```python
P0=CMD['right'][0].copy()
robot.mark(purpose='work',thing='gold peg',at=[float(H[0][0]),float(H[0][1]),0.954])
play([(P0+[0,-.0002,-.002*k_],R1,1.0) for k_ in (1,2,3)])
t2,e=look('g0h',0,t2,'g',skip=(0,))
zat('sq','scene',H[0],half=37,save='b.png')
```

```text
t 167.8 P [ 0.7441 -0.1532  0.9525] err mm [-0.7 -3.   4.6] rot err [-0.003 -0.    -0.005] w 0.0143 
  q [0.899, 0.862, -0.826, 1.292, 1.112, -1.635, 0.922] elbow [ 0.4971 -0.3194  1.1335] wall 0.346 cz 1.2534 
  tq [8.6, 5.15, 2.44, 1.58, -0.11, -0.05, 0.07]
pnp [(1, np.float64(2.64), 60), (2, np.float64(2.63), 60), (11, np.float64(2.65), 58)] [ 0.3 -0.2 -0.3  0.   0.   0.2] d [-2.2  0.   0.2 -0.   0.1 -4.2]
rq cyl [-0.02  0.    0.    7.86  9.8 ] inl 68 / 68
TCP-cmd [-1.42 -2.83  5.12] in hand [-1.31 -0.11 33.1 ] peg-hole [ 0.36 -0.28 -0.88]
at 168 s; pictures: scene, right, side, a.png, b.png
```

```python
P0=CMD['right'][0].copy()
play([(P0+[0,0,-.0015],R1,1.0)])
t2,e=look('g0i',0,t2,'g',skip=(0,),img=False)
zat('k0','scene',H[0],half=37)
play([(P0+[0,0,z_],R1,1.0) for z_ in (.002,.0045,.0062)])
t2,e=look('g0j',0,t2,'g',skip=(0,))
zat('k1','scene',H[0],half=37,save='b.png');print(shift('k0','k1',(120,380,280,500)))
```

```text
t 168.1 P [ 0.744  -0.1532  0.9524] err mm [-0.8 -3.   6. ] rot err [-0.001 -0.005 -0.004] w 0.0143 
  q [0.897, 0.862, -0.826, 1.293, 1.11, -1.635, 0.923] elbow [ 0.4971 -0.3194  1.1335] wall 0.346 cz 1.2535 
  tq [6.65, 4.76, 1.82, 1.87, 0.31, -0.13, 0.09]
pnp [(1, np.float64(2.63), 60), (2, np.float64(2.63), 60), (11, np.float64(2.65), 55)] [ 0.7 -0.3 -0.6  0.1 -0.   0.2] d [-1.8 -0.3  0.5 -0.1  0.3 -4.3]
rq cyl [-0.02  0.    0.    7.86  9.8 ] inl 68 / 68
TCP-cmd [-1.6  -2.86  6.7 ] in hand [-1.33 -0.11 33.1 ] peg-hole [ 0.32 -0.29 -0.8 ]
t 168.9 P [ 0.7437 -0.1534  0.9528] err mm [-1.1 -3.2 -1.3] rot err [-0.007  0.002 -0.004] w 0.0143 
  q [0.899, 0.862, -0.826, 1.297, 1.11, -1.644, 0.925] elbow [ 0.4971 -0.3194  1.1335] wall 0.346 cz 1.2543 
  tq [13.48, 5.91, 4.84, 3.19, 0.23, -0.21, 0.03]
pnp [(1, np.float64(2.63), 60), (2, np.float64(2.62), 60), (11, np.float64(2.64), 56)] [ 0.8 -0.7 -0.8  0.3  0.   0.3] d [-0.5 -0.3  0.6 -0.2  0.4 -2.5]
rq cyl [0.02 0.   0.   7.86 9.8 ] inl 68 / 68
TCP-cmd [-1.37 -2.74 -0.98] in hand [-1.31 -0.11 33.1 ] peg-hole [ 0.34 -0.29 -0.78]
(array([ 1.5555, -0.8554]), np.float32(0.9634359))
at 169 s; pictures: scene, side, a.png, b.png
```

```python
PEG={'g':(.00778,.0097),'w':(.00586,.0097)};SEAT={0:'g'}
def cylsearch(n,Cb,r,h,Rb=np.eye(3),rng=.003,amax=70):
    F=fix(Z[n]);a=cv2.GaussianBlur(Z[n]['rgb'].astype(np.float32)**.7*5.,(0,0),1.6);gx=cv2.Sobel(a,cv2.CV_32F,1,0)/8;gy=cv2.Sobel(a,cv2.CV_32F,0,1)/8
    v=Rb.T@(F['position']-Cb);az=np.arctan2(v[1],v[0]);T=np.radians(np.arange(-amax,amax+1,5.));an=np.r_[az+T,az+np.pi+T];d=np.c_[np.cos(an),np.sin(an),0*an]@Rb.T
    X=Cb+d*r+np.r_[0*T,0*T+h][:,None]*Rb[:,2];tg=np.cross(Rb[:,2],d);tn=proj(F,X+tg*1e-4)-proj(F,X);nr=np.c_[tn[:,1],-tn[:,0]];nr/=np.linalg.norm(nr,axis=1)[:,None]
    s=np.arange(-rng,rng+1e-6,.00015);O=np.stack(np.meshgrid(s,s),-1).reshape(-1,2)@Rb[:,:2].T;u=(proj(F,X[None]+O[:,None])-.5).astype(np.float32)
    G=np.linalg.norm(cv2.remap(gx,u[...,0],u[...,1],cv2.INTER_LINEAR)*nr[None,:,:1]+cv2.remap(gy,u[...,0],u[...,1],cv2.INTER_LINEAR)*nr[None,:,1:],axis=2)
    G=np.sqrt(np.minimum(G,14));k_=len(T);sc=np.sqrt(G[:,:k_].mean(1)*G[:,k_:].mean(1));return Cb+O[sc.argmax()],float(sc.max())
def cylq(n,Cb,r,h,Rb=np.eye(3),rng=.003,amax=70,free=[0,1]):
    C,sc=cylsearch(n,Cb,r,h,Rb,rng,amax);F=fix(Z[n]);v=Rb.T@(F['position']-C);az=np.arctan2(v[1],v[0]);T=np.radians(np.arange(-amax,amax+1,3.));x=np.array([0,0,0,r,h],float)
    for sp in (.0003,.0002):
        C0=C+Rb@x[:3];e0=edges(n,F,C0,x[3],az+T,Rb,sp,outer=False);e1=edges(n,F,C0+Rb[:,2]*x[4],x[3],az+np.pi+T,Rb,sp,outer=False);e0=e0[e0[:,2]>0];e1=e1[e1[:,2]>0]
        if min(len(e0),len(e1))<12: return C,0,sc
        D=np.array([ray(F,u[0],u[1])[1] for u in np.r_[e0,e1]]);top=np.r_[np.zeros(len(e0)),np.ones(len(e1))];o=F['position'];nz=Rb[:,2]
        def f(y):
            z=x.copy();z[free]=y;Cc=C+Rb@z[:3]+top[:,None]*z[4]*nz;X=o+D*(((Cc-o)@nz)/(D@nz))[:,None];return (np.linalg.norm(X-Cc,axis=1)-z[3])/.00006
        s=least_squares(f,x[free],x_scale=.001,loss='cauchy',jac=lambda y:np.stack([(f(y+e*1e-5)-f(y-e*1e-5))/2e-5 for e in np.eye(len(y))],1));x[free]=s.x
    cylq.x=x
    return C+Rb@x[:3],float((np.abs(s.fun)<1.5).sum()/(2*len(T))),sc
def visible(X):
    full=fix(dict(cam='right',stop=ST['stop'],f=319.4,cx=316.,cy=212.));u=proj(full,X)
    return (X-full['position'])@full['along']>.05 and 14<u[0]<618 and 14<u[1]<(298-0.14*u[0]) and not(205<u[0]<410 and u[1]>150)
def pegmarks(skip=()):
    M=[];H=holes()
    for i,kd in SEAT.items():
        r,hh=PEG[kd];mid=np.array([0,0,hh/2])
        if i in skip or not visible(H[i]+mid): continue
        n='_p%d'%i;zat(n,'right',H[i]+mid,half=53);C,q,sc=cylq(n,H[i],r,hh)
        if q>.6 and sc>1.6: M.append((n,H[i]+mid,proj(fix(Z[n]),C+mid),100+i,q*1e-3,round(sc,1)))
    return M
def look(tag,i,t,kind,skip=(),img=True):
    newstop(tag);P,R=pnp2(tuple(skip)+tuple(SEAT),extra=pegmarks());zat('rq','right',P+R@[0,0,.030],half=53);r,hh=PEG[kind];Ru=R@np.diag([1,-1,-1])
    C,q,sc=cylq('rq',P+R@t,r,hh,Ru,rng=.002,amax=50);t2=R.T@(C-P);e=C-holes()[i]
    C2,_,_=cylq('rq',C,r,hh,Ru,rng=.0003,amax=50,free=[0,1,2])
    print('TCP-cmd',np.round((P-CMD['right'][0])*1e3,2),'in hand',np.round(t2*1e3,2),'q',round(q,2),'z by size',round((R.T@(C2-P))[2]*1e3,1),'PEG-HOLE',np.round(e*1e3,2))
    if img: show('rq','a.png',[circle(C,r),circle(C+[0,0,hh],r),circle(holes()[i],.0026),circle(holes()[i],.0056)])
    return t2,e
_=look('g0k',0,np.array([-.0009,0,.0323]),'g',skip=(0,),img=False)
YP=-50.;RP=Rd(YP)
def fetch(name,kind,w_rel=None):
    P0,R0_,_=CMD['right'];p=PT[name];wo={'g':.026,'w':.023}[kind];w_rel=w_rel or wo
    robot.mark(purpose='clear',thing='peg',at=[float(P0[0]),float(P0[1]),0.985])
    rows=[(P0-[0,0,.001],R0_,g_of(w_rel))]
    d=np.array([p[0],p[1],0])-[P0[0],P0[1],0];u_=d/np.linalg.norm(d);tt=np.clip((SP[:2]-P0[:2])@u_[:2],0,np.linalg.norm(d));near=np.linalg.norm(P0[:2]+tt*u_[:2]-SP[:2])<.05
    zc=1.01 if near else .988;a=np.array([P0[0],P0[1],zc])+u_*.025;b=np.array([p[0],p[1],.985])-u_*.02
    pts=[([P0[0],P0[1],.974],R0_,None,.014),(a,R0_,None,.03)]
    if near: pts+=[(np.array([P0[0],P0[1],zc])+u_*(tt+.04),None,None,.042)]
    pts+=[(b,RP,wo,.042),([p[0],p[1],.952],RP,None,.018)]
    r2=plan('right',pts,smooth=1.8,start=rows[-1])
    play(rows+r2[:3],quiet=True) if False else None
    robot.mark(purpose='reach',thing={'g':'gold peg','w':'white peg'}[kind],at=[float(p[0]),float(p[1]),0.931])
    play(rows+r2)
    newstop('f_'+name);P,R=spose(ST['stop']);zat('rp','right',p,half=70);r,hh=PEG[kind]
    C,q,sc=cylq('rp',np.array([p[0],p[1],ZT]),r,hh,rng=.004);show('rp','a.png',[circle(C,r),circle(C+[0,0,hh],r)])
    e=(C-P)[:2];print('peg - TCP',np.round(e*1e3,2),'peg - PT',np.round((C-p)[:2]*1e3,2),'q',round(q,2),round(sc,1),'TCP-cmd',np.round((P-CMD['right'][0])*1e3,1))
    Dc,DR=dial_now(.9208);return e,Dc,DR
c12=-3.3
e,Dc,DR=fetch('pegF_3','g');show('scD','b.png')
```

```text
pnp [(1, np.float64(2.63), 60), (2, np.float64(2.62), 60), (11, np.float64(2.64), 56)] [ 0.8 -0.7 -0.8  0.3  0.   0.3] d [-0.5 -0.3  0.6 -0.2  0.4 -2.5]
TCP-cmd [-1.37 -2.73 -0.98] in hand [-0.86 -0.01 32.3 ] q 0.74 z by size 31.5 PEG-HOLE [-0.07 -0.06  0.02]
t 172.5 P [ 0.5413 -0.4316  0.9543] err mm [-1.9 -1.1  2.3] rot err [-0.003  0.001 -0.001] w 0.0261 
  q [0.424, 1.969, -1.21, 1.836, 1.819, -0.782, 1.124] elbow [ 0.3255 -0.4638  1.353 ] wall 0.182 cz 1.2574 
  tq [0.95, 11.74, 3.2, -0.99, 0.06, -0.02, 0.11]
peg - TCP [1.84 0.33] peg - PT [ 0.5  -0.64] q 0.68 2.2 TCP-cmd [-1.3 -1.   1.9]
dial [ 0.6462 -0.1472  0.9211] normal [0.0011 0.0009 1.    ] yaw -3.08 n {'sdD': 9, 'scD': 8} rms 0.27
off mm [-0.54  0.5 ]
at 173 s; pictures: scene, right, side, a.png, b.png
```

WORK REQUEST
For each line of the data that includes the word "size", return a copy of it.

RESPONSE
    print('TCP-cmd',np.round((P-CMD['right'][0])*1e3,2),'in hand',np.round(t2*1e3,2),'q',round(q,2),'z by size',round((R.T@(C2-P))[2]*1e3,1),'PEG-HOLE',np.round(e*1e3,2))
TCP-cmd [-1.37 -2.73 -0.98] in hand [-0.86 -0.01 32.3 ] q 0.74 z by size 31.5 PEG-HOLE [-0.07 -0.06  0.02]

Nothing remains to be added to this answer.